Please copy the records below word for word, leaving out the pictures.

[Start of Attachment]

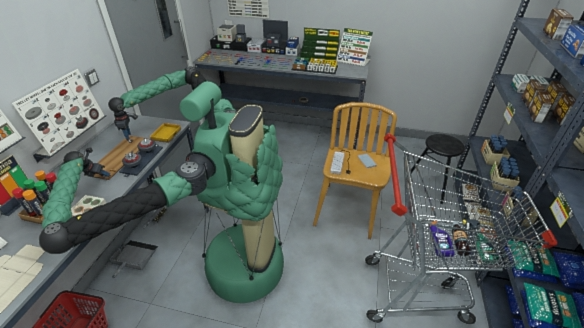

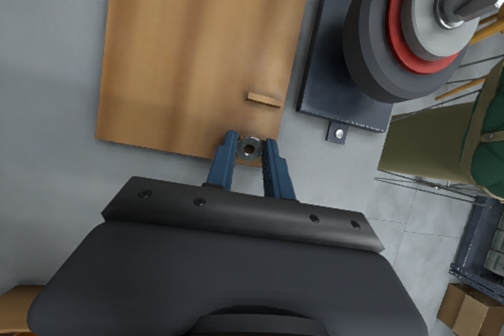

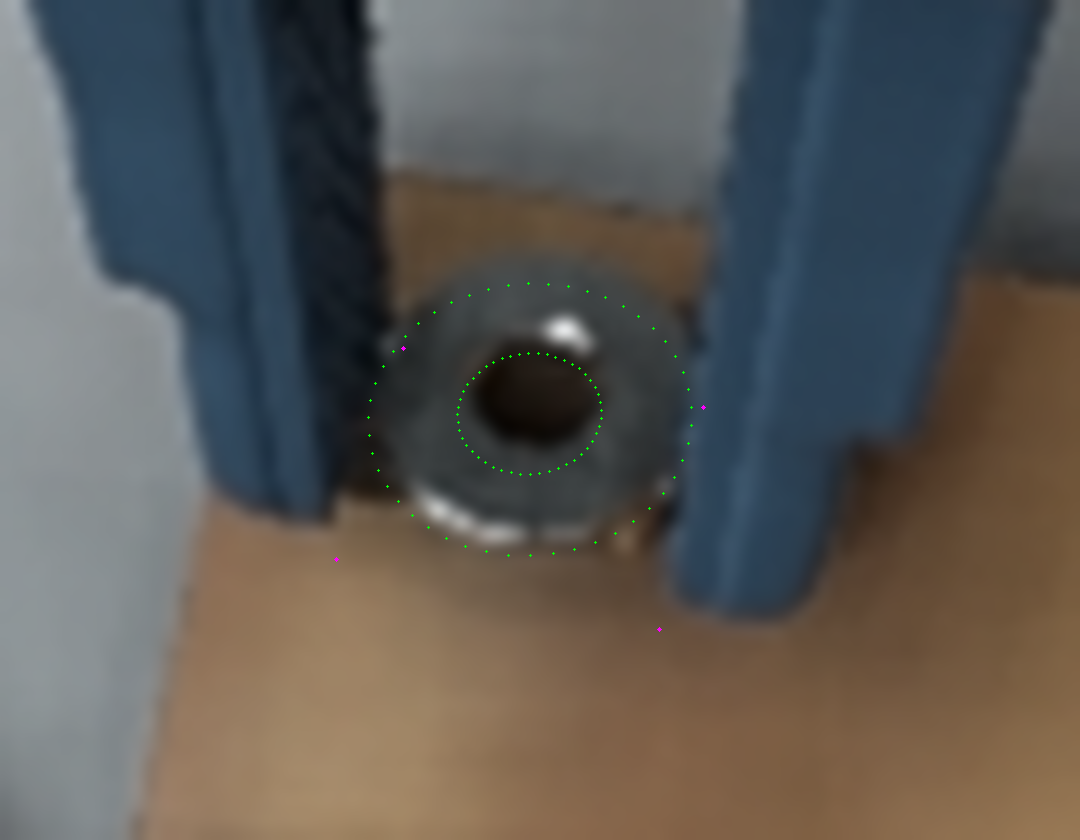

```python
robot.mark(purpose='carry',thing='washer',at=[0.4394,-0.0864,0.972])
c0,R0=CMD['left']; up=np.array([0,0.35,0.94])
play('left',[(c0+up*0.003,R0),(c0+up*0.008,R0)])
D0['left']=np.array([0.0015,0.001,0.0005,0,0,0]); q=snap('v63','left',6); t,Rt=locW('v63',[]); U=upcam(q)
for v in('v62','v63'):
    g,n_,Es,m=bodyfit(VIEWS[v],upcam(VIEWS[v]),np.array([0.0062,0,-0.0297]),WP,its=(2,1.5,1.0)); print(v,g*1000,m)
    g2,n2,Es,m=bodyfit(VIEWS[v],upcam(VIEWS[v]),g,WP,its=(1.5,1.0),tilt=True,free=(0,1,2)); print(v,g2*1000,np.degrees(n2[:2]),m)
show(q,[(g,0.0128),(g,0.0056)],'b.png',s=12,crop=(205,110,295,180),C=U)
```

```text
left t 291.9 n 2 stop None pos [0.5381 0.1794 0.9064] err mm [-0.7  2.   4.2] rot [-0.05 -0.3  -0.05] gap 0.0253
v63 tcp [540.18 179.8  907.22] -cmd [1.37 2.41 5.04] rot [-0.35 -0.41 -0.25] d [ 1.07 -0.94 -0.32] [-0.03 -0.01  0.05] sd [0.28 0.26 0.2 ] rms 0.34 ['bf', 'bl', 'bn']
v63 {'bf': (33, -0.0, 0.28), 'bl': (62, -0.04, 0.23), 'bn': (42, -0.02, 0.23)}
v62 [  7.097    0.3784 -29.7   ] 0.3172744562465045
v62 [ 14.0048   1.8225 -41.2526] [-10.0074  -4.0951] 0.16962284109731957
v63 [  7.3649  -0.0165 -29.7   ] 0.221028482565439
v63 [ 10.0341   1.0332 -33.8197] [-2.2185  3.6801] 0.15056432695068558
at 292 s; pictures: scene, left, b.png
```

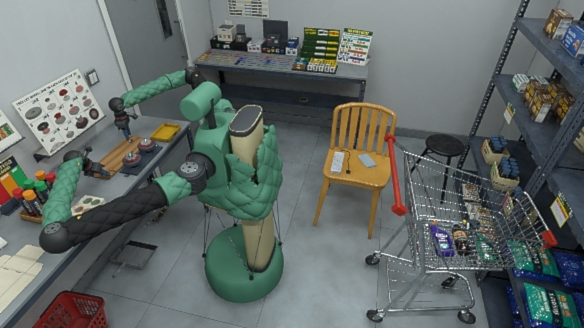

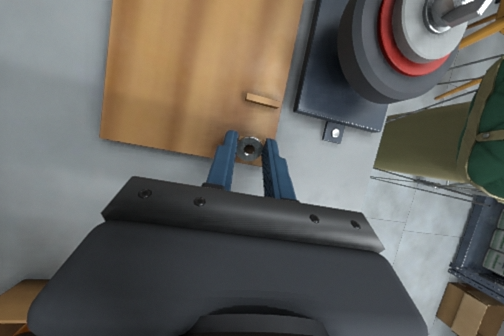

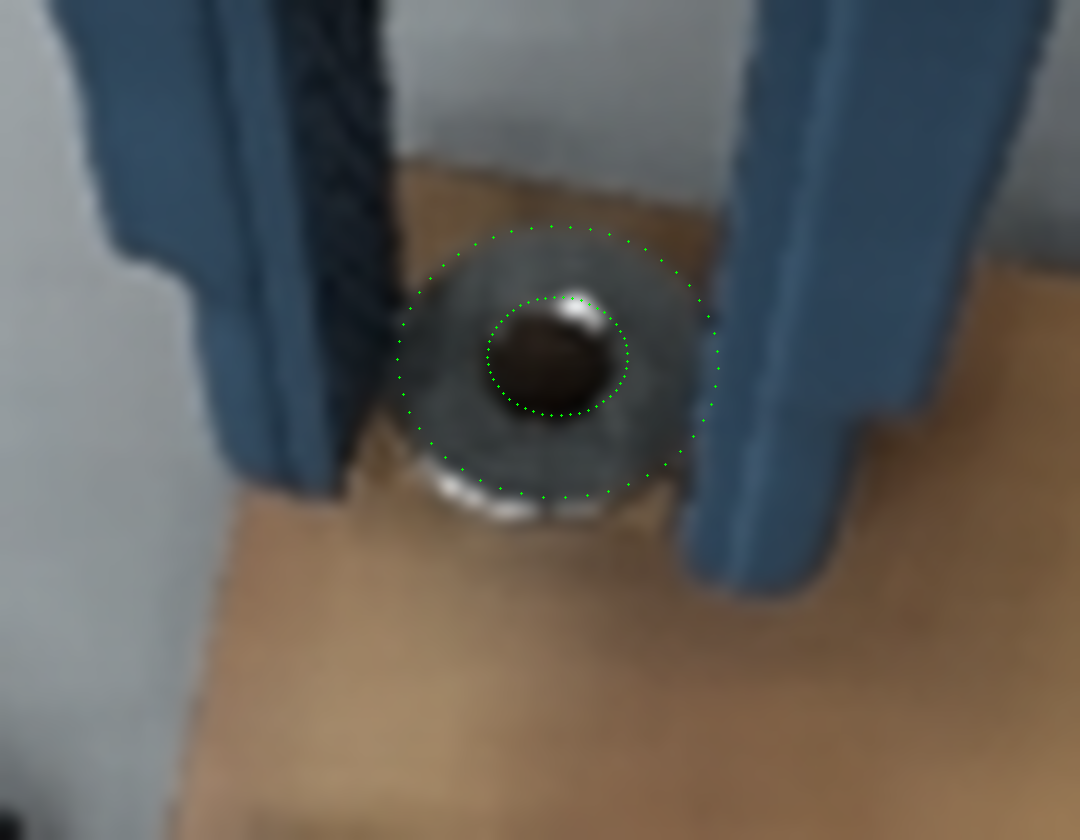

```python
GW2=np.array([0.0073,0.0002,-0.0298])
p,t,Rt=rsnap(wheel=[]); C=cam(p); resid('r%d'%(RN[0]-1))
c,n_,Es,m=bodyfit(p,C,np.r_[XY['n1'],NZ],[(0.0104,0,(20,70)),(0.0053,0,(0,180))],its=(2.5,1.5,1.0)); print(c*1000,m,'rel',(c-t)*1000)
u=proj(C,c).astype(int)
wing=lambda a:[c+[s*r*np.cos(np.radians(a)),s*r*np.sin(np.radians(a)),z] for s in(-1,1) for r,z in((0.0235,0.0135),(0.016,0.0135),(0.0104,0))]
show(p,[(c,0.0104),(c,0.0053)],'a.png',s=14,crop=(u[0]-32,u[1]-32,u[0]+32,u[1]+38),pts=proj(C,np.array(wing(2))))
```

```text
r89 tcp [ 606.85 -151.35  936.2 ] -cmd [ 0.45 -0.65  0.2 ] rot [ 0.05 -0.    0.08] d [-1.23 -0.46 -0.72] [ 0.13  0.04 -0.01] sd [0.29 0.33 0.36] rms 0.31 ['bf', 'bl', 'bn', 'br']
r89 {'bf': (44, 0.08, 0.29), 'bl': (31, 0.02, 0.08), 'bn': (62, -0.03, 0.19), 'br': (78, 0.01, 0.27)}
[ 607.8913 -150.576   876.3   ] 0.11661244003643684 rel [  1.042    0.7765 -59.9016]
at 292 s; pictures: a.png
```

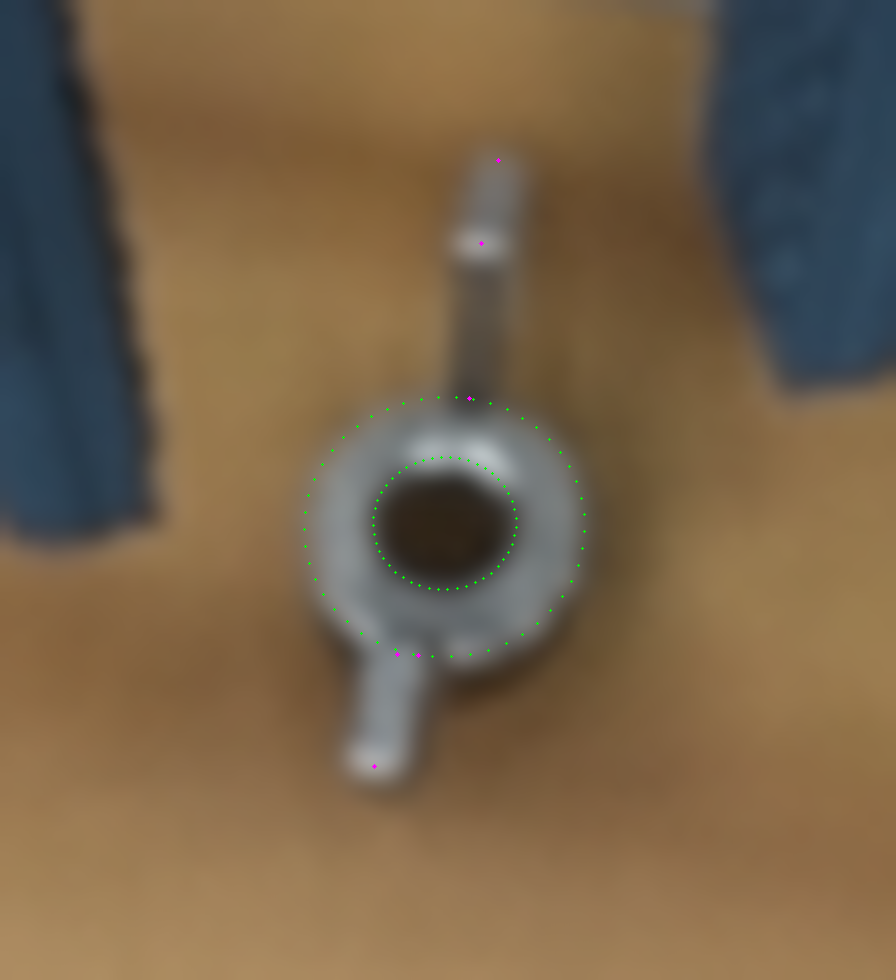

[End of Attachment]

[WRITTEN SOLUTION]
```python
robot.mark(purpose='carry',thing='washer',at=[0.4394,-0.0864,0.972])
c0,R0=CMD['left']; up=np.array([0,0.35,0.94])
play('left',[(c0+up*0.003,R0),(c0+up*0.008,R0)])
D0['left']=np.array([0.0015,0.001,0.0005,0,0,0]); q=snap('v63','left',6); t,Rt=locW('v63',[]); U=upcam(q)
for v in('v62','v63'):
    g,n_,Es,m=bodyfit(VIEWS[v],upcam(VIEWS[v]),np.array([0.0062,0,-0.0297]),WP,its=(2,1.5,1.0)); print(v,g*1000,m)
    g2,n2,Es,m=bodyfit(VIEWS[v],upcam(VIEWS[v]),g,WP,its=(1.5,1.0),tilt=True,free=(0,1,2)); print(v,g2*1000,np.degrees(n2[:2]),m)
show(q,[(g,0.0128),(g,0.0056)],'b.png',s=12,crop=(205,110,295,180),C=U)
```

```text
left t 291.9 n 2 stop None pos [0.5381 0.1794 0.9064] err mm [-0.7  2.   4.2] rot [-0.05 -0.3  -0.05] gap 0.0253
v63 tcp [540.18 179.8  907.22] -cmd [1.37 2.41 5.04] rot [-0.35 -0.41 -0.25] d [ 1.07 -0.94 -0.32] [-0.03 -0.01  0.05] sd [0.28 0.26 0.2 ] rms 0.34 ['bf', 'bl', 'bn']
v63 {'bf': (33, -0.0, 0.28), 'bl': (62, -0.04, 0.23), 'bn': (42, -0.02, 0.23)}
v62 [  7.097    0.3784 -29.7   ] 0.3172744562465045
v62 [ 14.0048   1.8225 -41.2526] [-10.0074  -4.0951] 0.16962284109731957
v63 [  7.3649  -0.0165 -29.7   ] 0.221028482565439
v63 [ 10.0341   1.0332 -33.8197] [-2.2185  3.6801] 0.15056432695068558
at 292 s; pictures: scene, left, b.png
```




```python
GW2=np.array([0.0073,0.0002,-0.0298])
p,t,Rt=rsnap(wheel=[]); C=cam(p); resid('r%d'%(RN[0]-1))
c,n_,Es,m=bodyfit(p,C,np.r_[XY['n1'],NZ],[(0.0104,0,(20,70)),(0.0053,0,(0,180))],its=(2.5,1.5,1.0)); print(c*1000,m,'rel',(c-t)*1000)
u=proj(C,c).astype(int)
wing=lambda a:[c+[s*r*np.cos(np.radians(a)),s*r*np.sin(np.radians(a)),z] for s in(-1,1) for r,z in((0.0235,0.0135),(0.016,0.0135),(0.0104,0))]
show(p,[(c,0.0104),(c,0.0053)],'a.png',s=14,crop=(u[0]-32,u[1]-32,u[0]+32,u[1]+38),pts=proj(C,np.array(wing(2))))
```

```text
r89 tcp [ 606.85 -151.35  936.2 ] -cmd [ 0.45 -0.65  0.2 ] rot [ 0.05 -0.    0.08] d [-1.23 -0.46 -0.72] [ 0.13  0.04 -0.01] sd [0.29 0.33 0.36] rms 0.31 ['bf', 'bl', 'bn', 'br']
r89 {'bf': (44, 0.08, 0.29), 'bl': (31, 0.02, 0.08), 'bn': (62, -0.03, 0.19), 'br': (78, 0.01, 0.27)}
[ 607.8913 -150.576   876.3   ] 0.11661244003643684 rel [  1.042    0.7765 -59.9016]
at 292 s; pictures: a.png
```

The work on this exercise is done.